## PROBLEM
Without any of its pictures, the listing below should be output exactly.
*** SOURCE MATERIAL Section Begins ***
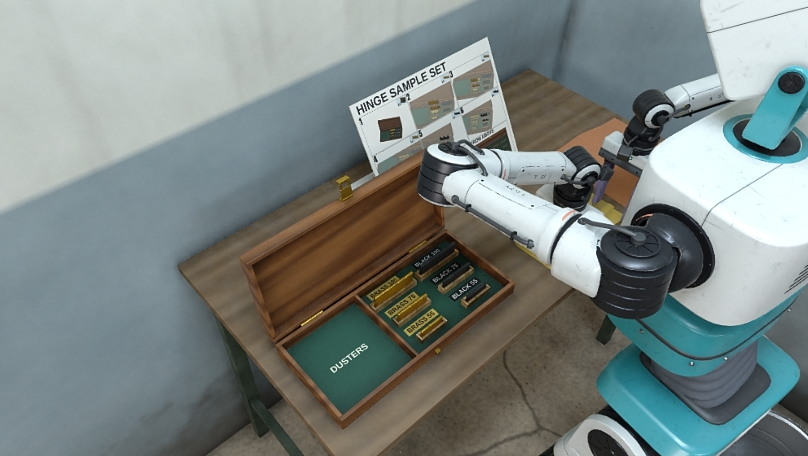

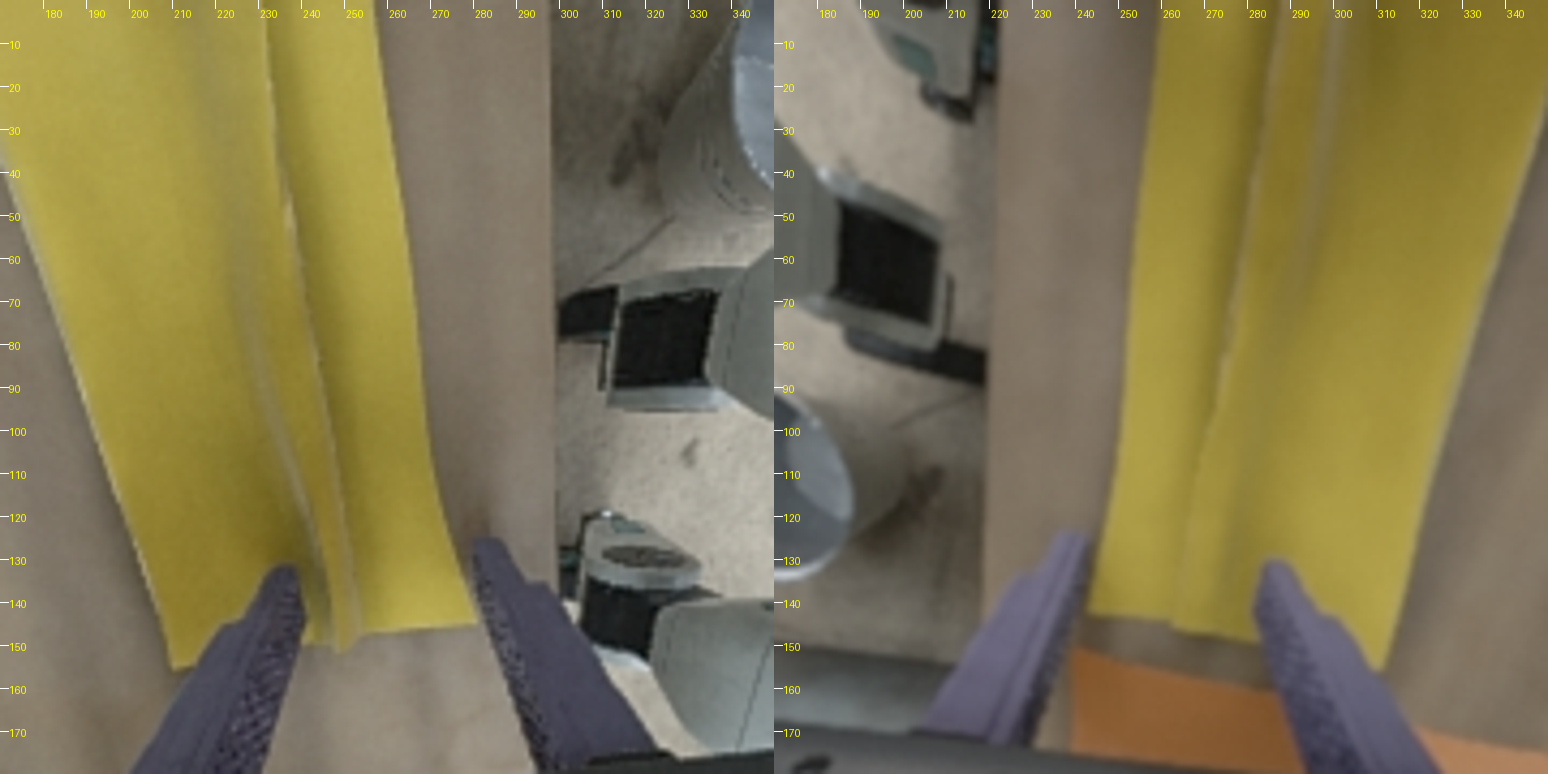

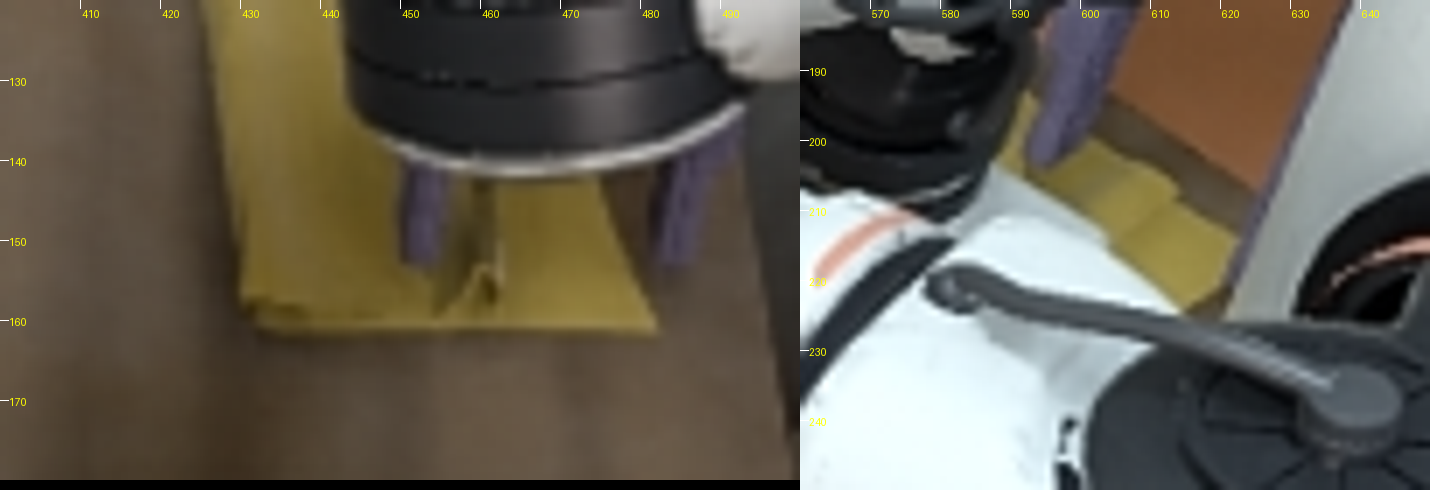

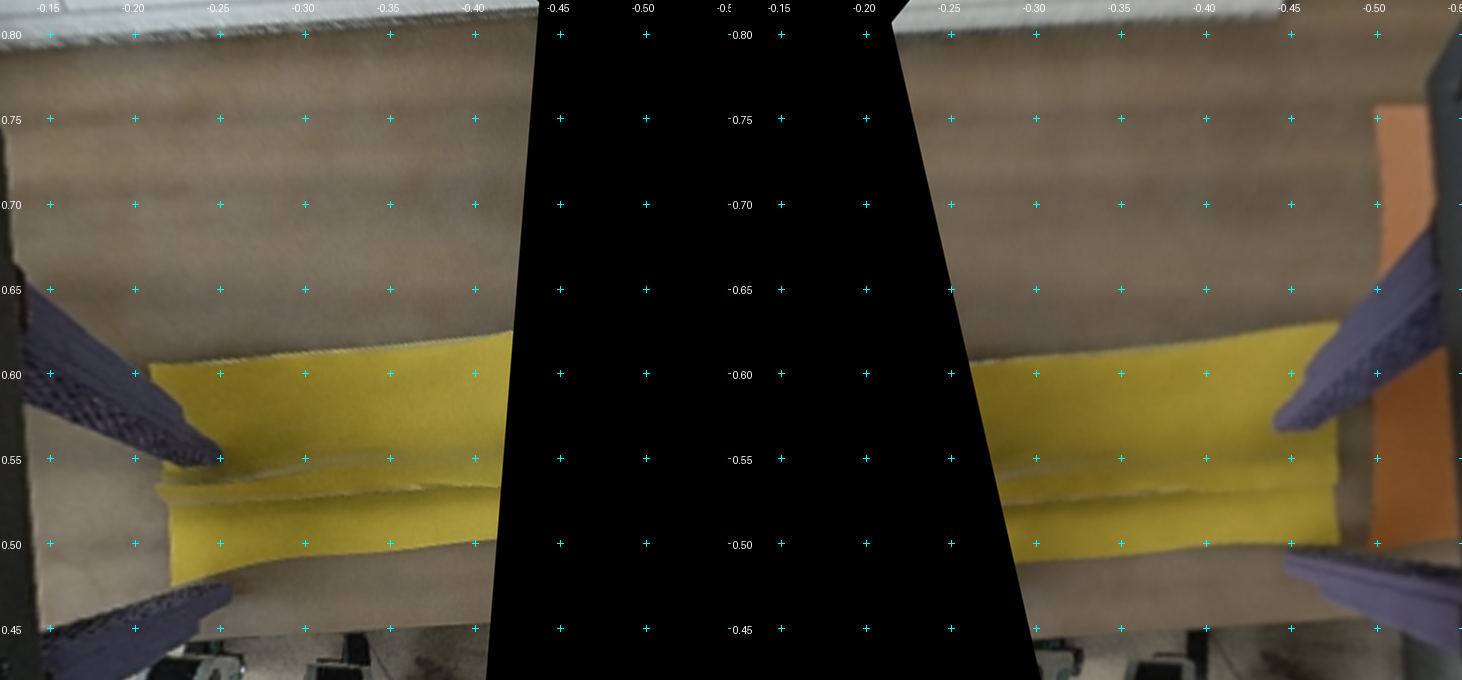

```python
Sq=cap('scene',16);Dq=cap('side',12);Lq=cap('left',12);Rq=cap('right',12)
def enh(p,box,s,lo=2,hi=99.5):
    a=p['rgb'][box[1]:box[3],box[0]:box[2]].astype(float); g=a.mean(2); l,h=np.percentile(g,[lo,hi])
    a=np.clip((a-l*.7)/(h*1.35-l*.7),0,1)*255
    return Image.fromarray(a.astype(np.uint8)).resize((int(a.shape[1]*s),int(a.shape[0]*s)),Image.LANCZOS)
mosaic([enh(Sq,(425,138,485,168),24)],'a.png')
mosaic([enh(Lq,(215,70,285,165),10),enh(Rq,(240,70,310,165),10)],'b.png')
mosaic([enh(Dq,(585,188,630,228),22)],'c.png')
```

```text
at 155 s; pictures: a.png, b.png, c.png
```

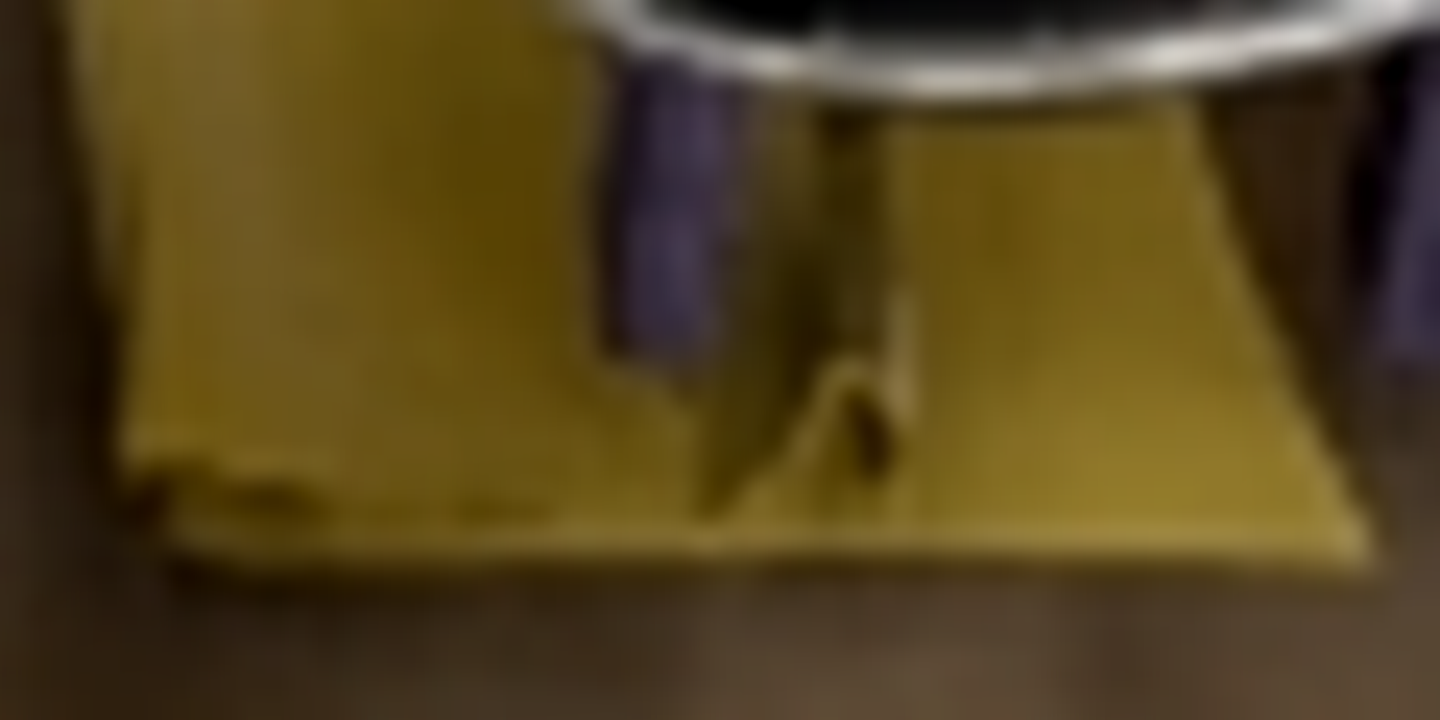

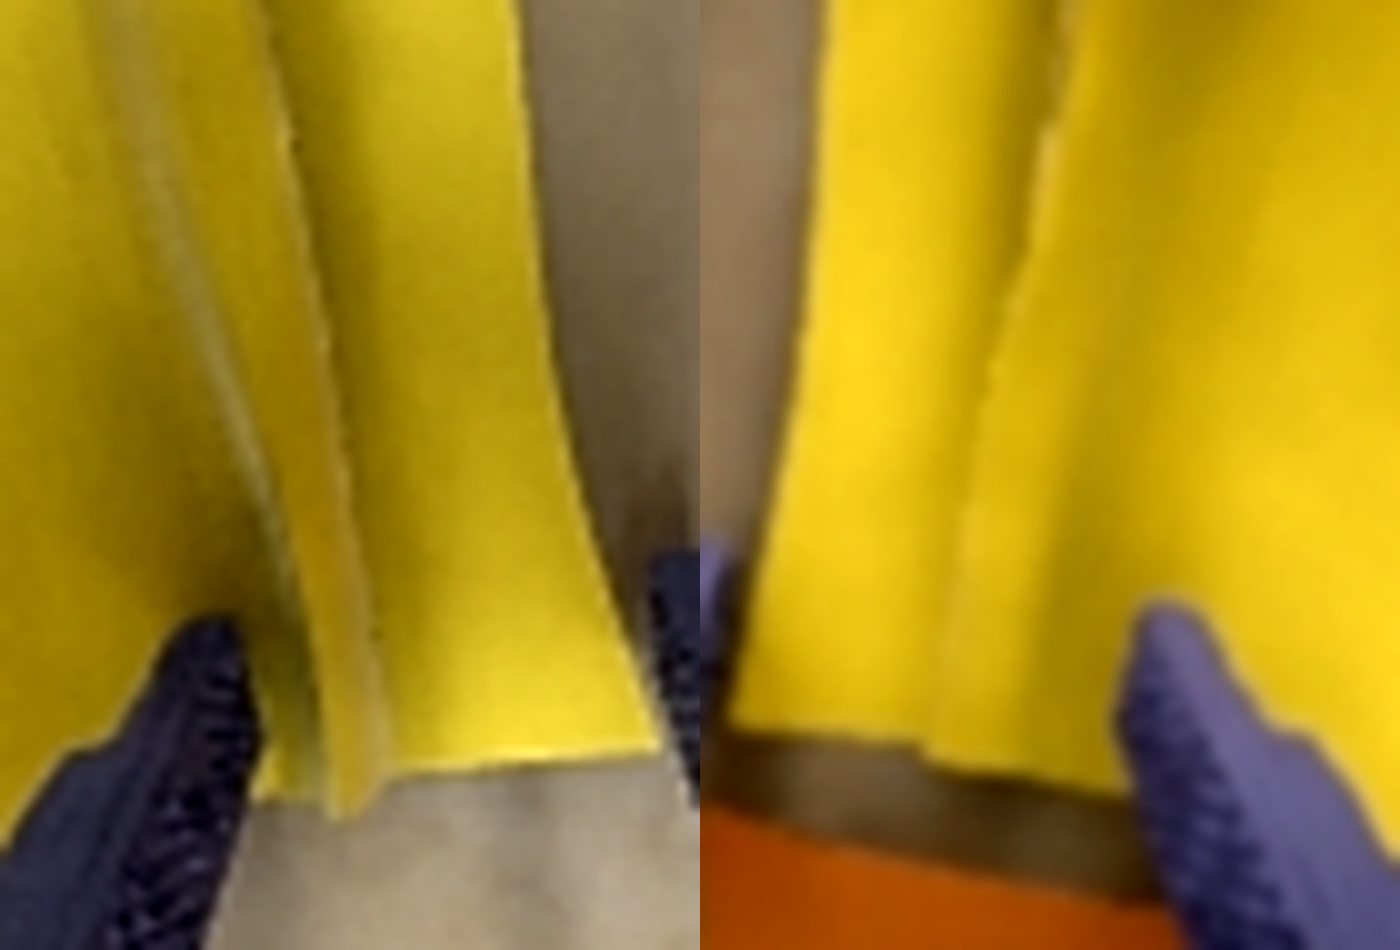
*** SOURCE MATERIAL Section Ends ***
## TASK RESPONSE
```python
Sq=cap('scene',16);Dq=cap('side',12);Lq=cap('left',12);Rq=cap('right',12)
def enh(p,box,s,lo=2,hi=99.5):
    a=p['rgb'][box[1]:box[3],box[0]:box[2]].astype(float); g=a.mean(2); l,h=np.percentile(g,[lo,hi])
    a=np.clip((a-l*.7)/(h*1.35-l*.7),0,1)*255
    return Image.fromarray(a.astype(np.uint8)).resize((int(a.shape[1]*s),int(a.shape[0]*s)),Image.LANCZOS)
mosaic([enh(Sq,(425,138,485,168),24)],'a.png')
mosaic([enh(Lq,(215,70,285,165),10),enh(Rq,(240,70,310,165),10)],'b.png')
mosaic([enh(Dq,(585,188,630,228),22)],'c.png')
```

```text
at 155 s; pictures: a.png, b.png, c.png
```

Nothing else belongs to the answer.